Of course (and unfortunately), cinema has yet to find its Shakespeares, its Virgils, its Miltons—which does not lessen the achievements of Muybridge, Edison, the Lumières, and others. But they have applied mere mechanical technology to the rules that have governed pictorial representation and the composition within a frame. Perhaps, then, the first cinematographic artists will rise within the ranks of the technicians themselves; like any of the arts, the technical will merge with technique and—I write without over-much embarrassment—"genius" to give us more than, for instance, The New Kiss.

My first thought was that this version is merely a bit longer, a bit more intimate (the woman seems especially taken with the opportunity of being kissed—and kissing—with regularity); but in another sense not so, having lost the spontaneity of the original Irwin-Rice moment—or something more: again that word, "experience." The first Kiss seemed a living thing, and powerful, changing in mere seconds much within me.
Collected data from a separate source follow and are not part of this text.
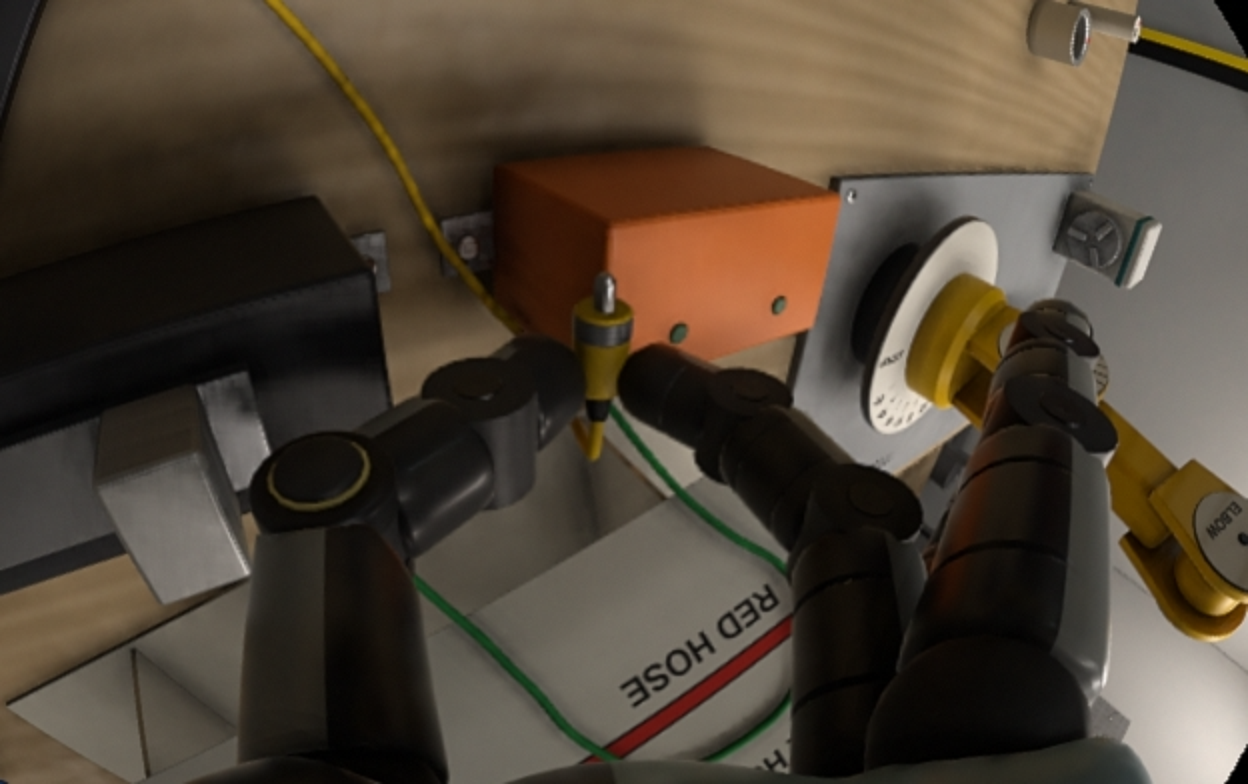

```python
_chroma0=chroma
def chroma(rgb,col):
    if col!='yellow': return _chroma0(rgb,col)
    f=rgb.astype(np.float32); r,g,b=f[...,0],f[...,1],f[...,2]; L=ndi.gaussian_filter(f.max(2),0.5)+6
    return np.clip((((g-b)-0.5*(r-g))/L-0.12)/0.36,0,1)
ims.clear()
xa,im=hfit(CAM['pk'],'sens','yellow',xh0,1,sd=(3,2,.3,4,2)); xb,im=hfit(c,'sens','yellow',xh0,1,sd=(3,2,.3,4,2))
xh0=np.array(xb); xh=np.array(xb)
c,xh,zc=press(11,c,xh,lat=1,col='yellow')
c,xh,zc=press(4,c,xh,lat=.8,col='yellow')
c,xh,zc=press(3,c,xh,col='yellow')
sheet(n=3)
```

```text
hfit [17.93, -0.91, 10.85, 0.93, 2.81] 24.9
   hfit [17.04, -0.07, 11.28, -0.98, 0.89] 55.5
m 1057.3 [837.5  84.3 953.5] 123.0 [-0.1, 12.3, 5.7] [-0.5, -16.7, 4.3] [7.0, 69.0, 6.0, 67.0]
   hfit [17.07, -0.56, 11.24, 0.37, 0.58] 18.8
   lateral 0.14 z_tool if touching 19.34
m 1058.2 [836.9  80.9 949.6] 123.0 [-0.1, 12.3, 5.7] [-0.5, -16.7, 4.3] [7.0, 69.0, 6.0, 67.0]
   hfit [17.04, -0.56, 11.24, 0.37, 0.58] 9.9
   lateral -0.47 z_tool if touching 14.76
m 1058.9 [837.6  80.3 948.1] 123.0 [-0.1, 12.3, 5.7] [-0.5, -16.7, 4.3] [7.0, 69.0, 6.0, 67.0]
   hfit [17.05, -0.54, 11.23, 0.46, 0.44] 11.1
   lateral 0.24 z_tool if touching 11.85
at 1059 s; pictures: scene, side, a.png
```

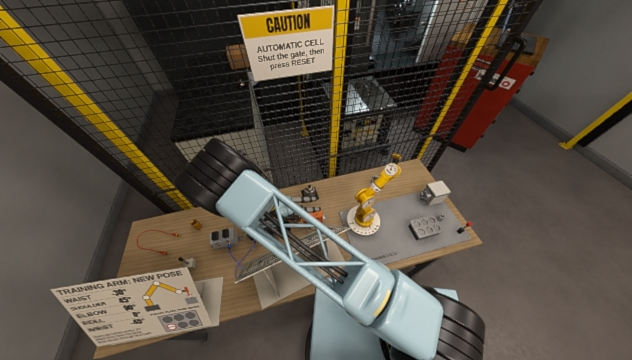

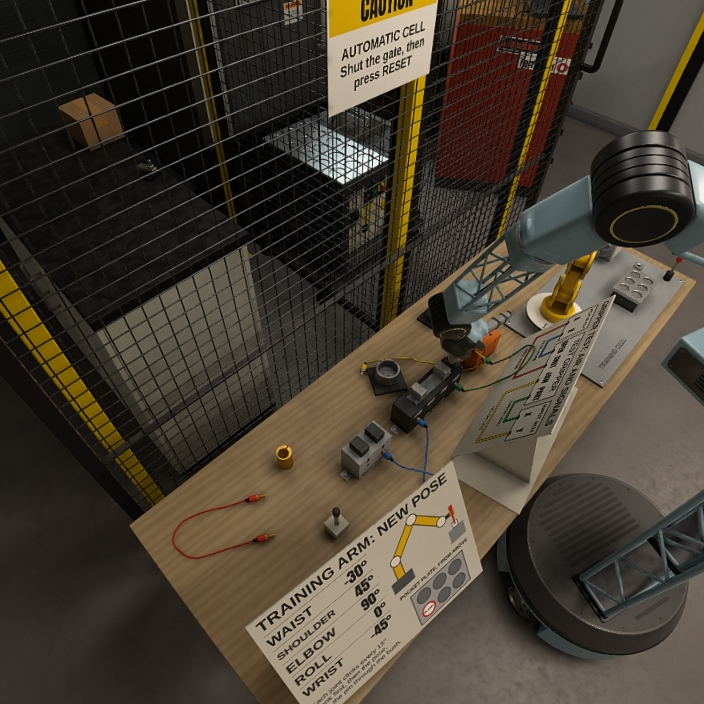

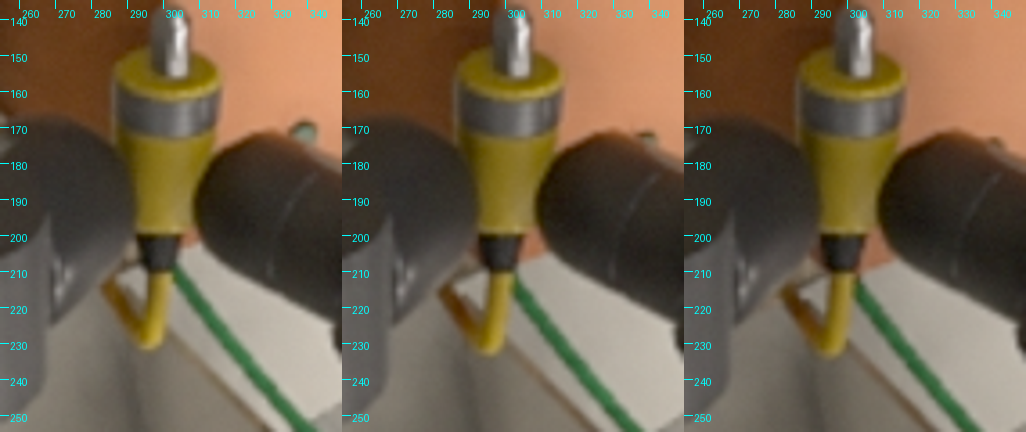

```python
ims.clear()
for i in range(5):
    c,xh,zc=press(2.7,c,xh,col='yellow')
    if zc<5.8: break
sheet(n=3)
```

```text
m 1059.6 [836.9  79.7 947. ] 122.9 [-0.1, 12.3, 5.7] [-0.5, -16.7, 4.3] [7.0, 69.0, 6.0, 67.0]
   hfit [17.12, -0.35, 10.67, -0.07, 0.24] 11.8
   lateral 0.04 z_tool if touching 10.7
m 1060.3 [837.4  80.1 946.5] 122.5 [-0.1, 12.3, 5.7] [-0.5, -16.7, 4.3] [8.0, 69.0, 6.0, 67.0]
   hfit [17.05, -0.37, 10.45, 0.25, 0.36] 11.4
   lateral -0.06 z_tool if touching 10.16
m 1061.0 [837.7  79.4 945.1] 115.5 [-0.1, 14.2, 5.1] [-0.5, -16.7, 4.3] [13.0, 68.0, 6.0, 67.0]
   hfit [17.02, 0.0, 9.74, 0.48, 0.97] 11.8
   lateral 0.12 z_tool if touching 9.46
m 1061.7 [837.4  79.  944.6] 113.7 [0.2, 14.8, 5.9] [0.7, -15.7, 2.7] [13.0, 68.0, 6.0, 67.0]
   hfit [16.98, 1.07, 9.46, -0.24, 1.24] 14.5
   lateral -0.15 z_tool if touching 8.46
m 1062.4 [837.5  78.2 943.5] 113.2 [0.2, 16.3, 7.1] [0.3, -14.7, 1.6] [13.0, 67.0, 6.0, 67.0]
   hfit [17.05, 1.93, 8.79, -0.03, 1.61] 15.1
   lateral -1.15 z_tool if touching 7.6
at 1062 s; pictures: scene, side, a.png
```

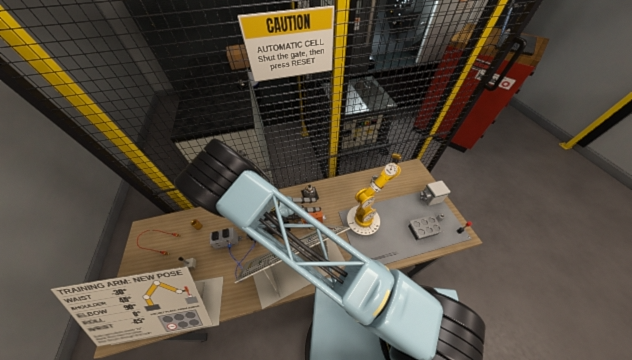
This new Kiss reminds us of its original, but does not re-imagine it, nor does it even hint it desires to. If it adds something new, it is the man's insistence on looking at the camera, even winking at the audience. At first it seemed we, in being acknowledged as spectators, were being invited into the moment. But his demeanor seemed proprietary, his wink a sign of his favored position within the camera itself—and so, having been acknowledged, we are actually distanced, made to see that we are explicitly viewers—and almost illicitly so. Our posture as we bent to view the already-old Kinetescope "peephole" now becomes discomfiting as we sit and watch the projected image; and this scolding moment may actually be quite significant: Already the cinema asks us to recognize our role, as we conspire with the camera to conjure and control these silent ghosts. If, then, we are to find cinema genius, it seems we'll have to look not merely behind the camera and on the screen, but in the audience itself. We will all have to make room for this leap—forward? into the dark? We shall, if I may state the obvious, see.